L’introduzione del reato di “tortura psicologica” e “induzione alla tortura” rischia di essere un vero e proprio reato contro le forze dell’ordine e a favore di chi delinque non potendo avere prove materiali della commissione del reato stesso se non la testimonianza della persona arrestata;
“Nessuno mette in discussione che una legge dello Stato punisca la tortura – dichiara Gian Luca Vignale, Presidente del Gruppo regionale del Movimento Nazionale – ma quella approvata rischia di essere una norma contro le forze dell’Ordine e a favore di chi delinque”.

“Introducendo il reato di tortura e modificando l’articolo 19 del testo unico dell’immigrazione, non sarà più possibile emanare provvedimenti di espulsione nei confronti di persone che hanno commesso reati provenienti da paesi in cui potrebbero rischiare di essere sottoposta a tortura” continua Marco Botta, Commissario regionale del MNS.

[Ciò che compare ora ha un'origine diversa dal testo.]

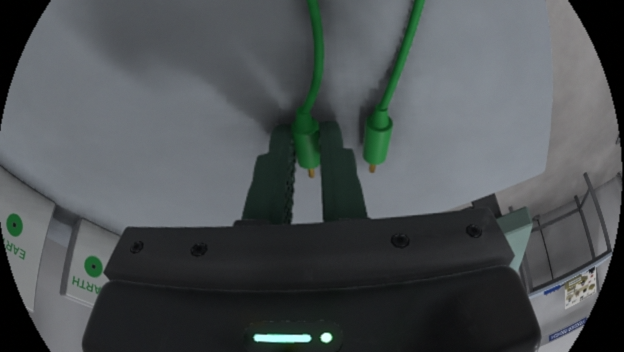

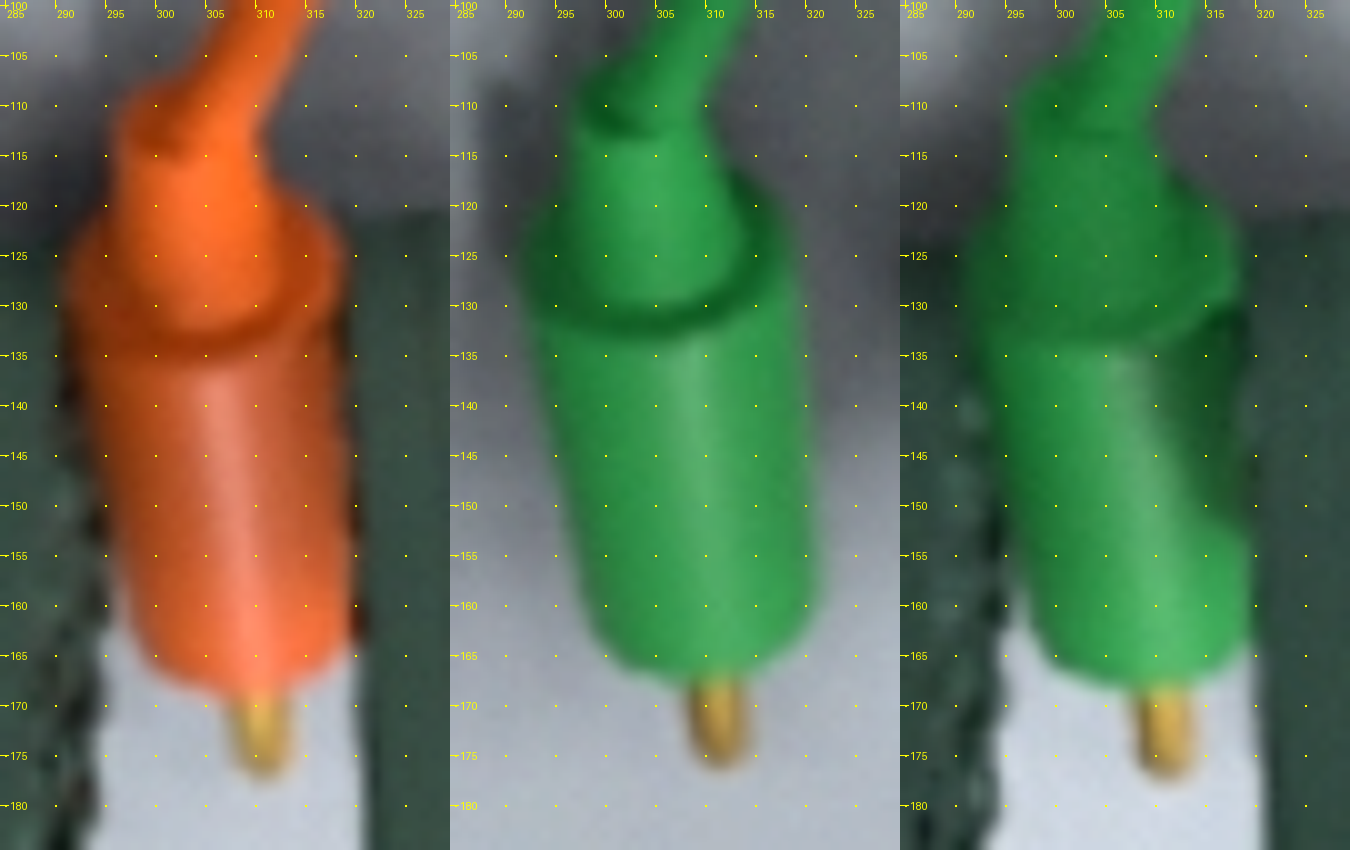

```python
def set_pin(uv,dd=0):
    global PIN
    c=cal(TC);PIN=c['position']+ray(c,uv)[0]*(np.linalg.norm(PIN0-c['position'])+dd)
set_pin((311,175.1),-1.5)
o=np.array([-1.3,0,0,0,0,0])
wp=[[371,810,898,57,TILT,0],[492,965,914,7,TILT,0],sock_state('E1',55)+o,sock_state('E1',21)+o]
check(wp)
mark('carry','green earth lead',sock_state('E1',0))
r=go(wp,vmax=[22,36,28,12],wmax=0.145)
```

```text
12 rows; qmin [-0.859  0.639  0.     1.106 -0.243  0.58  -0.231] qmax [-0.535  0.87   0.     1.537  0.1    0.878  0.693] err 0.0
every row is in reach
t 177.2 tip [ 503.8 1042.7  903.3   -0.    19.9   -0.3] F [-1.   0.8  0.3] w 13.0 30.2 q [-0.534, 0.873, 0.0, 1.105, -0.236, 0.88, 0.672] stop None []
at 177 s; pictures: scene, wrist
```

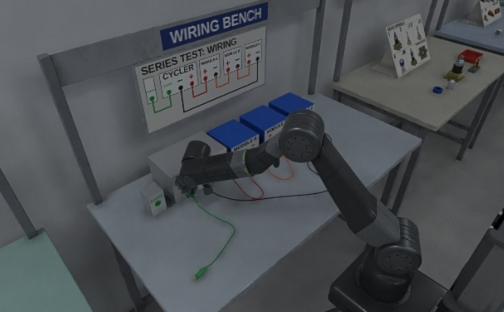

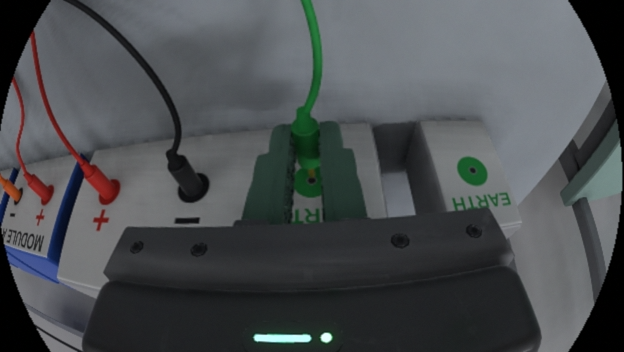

“Per questo motivo abbiamo presentato nella seduta di oggi un Ordine del Giorno – concludono Vignale e Botta – che impegna il Governo nazionale a predisporre repentinamente Protocolli operativi che limitino al minimo l’alone di incertezza normativa che rischia di frenare sempre più l’attività delle Forze dell’Ordine per la sicurezza dei cittadini e a garantire, fino alla conclusione del procedimento penale, il gratuito patrocinio alle Forze dell’Ordine”.

 

ORDINE DEL GIORNO
Ai sensi dell’ Art. 18, comma 4, dello Statuto e dell’Art. 103 del Regolamento interno
OGGETTO: DELITTO DI TORTURA. SI APPROVINO AL PIU’ PRESTO I PROTOCOLLI OPERATIVI PER EVITARE CHE LA LEGGE INDEBOLISCA ANCORA LE FORZE DELL’ORDINE.

Il Consiglio regionale del Piemonte
PREMESSO CHE
-L’Assemblea della Camera dei deputati ha approvato definitivamente il 5 luglio 2017 una proposta di legge che introduce nell’ordinamento dello Stato il delitto di tortura contro la persona e la libertà morale;
-la legge prevede la reclusione da 4 a 10 anni per chi causa sofferenze fisiche acute, o un trauma verificabile di tipo psichico, attraverso violenze e minacce gravi, a una persona che si trova privata della libertà personale o affidata alla custodia, potestà, vigilanza, controllo, cura o assistenza di chi commette il reato;
-le pene previste sono destinate a salire se a commettere il reato è una persona con la qualifica di pubblico ufficiale o di incaricato di pubblico servizio, la cui pena prevista è in tal caso la reclusione da 5 a 12 anni.
-l’introduzione del reato di “tortura psicologica” e “induzione alla tortura” rischia di essere un vero e proprio reato contro le forze dell’ordine e a favore di chi delinque non potendo avere prove materiali della commissione del reato stesso se non la testimonianza della persona arrestata;

CONSIDERATO INOLTRE CHE
Introducendo il reato di tortura, viene modificato anche l’articolo 19 del testo unico dell’immigrazione e che pertanto, non essendo più possibile emanare provvedimenti di espulsione nei confronti di persone che hanno commesso reati provenienti da paesi in cui potrebbero rischiare di essere sottoposta a tortura, si rischia di bloccare ogni pratica di allontanamento;

INVITA
Il Presidente del Consiglio e il Ministro degli Interni:
• a predisporre repentinamente Protocolli operativi che diano delle reali garanzie al personale e che limitino al minimo l’alone di incertezza normativa che rischia di frenare sempre più l’attività delle Forze dell’Ordine per la sicurezza dei cittadini.
• A garantire, fino alla conclusione del procedimento penale, il gratuito patrocinio alle Forze dell’Ordine.